MRI/PSA combo cuts down on unnecessary biopsies in patients with suspected PCa
A strategy that combines PSA with MRI exams can improve the detection of prostate cancer and decrease instances of unnecessary biopsies.
In a cohort of more than 800 patients with suspected prostate cancer who underwent either PSA, MRI or PSA with MRI screening prior to biopsy, the strategy that combined the two tests meaningfully improved specificity and positive predictive value in detecting clinically significant cancer (CSC) compared to PSA alone.

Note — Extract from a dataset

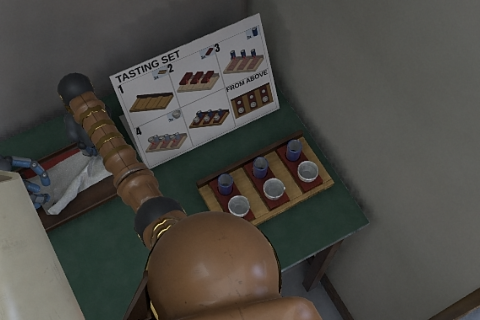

This new work was published recently in Academic Radiology. There, corresponding author of the study U-Syn Ha MD, PhD, from the Department of Urology with the College of Medicine at The Catholic University of Korea, and colleagues explained that their strategy could help patients avoid unnecessary biopsy by restricting the invasive procedure to those who have both positive PSA and MRI screenings.
“About half of patients could avoid biopsy without compromising detection of CSC using prebiopsy MRI,” the authors shared.
Patients involved in the study had follow-up information available for two years following their initial screenings. Out of 881 participants, 220 were diagnosed with prostate cancer and CSC was detected in 162 patients. The protocol was found to be beneficial in patients with a PSA level not only in the gray zone, but also above the gray zone (10 ng/mL ≤ PSA ≤ 20 ng/mL).
The authors noted that while the protocol increased specificity, PPV and NPV, it did result in a lower sensitivity compared to PSA alone (0.679 vs 0.938).
Despite the decrease in sensitivity, the researchers maintained that their findings were “consistently beneficial” in avoiding unnecessary biopsy.